Monday, January 26, 2015

SO what was the Emergency on the ISS?

Expedition 42 patch.

There is a very good reason why astronauts spend a lot of their time on maintenance procedures. SPacecraft and space stations like the ISS are very complex machines, with thousands and thousands of parts, some of which wear out and break. These machines also use a lot of important but dangerous chemicals, gases, and fluids to maintain the life-support and propulsion (or station-keeping) systems. On January 14, one of those systems gave NASA a problem.

Mission Control engineers confer on how best to handle the situation.

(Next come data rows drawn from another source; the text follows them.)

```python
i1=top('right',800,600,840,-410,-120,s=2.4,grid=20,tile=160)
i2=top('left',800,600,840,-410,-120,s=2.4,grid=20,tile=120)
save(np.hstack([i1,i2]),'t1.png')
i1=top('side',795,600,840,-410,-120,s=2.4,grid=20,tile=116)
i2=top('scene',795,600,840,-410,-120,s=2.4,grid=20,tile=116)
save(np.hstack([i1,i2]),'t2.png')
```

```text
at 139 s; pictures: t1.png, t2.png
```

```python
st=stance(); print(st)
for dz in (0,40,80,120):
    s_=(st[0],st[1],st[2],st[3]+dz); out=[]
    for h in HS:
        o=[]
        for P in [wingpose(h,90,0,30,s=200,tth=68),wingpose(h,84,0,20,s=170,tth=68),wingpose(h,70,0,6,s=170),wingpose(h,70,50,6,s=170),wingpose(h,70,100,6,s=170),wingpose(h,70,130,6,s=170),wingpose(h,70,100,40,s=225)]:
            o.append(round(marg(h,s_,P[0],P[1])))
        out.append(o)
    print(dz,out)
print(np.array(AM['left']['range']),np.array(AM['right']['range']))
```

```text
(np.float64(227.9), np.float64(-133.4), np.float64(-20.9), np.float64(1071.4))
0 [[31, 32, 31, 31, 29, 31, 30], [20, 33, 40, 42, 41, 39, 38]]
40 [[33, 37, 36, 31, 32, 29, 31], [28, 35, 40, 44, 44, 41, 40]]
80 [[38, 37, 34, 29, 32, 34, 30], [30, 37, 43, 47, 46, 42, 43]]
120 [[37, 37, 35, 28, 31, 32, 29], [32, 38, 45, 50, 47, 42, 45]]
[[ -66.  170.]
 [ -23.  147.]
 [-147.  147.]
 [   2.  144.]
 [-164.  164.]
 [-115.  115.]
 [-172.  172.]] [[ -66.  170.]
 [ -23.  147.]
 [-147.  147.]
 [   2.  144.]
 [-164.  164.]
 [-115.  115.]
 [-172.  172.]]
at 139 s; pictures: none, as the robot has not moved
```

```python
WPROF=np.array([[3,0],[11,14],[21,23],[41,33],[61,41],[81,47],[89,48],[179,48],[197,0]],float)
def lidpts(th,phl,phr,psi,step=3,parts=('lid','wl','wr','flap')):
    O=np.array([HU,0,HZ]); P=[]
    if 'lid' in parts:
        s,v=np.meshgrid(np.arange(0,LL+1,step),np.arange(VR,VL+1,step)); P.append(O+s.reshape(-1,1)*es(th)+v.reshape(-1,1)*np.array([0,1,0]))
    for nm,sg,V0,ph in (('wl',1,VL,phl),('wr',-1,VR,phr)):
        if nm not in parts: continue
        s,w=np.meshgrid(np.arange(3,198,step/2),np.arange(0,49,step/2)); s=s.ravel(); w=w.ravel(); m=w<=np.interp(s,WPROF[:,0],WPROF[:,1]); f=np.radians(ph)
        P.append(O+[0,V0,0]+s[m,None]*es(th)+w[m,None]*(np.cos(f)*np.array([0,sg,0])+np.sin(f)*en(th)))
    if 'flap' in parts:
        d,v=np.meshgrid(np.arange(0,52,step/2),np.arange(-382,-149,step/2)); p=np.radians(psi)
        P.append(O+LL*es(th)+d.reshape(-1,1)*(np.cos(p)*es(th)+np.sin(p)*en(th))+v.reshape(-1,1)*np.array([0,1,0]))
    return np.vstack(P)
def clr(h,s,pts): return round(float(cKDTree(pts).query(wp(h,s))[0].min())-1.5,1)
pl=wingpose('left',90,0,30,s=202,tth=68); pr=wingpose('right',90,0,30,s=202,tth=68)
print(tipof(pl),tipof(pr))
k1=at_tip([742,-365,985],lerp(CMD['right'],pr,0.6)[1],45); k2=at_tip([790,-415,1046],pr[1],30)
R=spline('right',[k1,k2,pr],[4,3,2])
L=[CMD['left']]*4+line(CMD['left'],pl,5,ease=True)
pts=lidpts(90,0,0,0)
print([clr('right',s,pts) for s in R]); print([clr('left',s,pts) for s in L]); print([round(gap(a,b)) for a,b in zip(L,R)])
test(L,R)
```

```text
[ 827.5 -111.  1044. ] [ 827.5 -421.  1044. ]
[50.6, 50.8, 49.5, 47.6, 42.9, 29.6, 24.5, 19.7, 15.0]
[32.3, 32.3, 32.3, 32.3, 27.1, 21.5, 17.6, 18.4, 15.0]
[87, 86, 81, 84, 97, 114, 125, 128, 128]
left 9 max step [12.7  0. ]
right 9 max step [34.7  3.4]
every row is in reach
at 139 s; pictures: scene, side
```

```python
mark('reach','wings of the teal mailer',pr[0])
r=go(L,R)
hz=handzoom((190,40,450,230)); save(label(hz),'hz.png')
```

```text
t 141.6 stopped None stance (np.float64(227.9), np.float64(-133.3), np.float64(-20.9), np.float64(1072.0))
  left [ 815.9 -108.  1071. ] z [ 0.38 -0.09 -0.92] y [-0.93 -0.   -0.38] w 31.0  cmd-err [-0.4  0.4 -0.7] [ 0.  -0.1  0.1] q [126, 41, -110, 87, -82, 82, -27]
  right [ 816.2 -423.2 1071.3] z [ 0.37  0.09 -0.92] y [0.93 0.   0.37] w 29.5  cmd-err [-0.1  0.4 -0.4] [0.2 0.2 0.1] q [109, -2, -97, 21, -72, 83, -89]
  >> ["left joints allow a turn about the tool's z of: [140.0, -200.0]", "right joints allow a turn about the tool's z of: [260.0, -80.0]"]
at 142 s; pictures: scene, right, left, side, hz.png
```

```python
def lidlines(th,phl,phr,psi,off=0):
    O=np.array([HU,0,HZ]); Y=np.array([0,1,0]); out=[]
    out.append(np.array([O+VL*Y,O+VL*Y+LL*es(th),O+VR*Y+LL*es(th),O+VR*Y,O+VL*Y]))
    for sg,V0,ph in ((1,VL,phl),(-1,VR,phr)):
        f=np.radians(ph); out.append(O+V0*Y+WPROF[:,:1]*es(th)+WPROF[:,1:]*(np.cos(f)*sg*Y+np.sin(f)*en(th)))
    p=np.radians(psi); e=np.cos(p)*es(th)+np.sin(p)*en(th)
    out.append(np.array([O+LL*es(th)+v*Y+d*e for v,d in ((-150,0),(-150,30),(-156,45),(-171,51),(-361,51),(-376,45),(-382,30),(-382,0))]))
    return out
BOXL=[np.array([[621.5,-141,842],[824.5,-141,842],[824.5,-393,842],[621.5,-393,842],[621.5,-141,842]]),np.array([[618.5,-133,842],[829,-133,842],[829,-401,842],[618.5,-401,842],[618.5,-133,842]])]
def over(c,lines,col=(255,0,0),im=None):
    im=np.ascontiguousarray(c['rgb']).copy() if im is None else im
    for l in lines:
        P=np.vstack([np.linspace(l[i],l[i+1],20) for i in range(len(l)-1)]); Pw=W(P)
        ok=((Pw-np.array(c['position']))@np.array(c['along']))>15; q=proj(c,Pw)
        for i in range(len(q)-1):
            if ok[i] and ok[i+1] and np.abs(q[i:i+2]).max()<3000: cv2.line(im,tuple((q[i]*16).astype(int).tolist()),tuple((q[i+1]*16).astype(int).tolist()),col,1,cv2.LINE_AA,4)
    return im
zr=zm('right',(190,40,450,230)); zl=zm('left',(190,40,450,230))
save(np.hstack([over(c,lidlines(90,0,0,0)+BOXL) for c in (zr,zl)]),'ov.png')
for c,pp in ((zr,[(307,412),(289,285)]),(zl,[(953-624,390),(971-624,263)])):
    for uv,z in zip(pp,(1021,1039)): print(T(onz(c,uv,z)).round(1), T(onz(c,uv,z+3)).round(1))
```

At the beginning of the astronaut's workday, alarms sounded in the US modules indicating a possible ammonia leak. Ammonia is used to regulate the temperature of the ISS. Leaking ammonia gas could kill the astronauts. Earlier expeditions had replaced one of the ammonia units located outside the station. It's still possible for ammonia to get inside the station, because some of the cooling loops traverse the interior.

InterFace Heat Exchanger (IFHX). Image from

While it was possible that there could have been a false indicator signal, safety procedures were followed and the astronauts immediately put the US modules into a safe mode while they donned oxygen masks. Then the crew evacuated to the Russian segments of the station while ground engineers worked with the astronauts to analyze the fault. It was thought that perhaps ammonia was leaking into the station from one of 10 IFHX units. The InterFace HEat Exchange units route ammonia through loops into and out of the station in order to transfer heat to colder areas and then transfer the coolant back into the station. The heat exchangers themselves can be replaced during a spacewalk, but the coolant loops could be more difficult. 

In the end, it turns out that the fault WAS a bad indicator, and after a day of investigation Mission Control gave the green light for astronauts to re-enter the US modules and begin resetting for continued work. reported that the astronauts had already been ahead of schedule on removing items from the Dragon supply ship, so no important operations were delayed.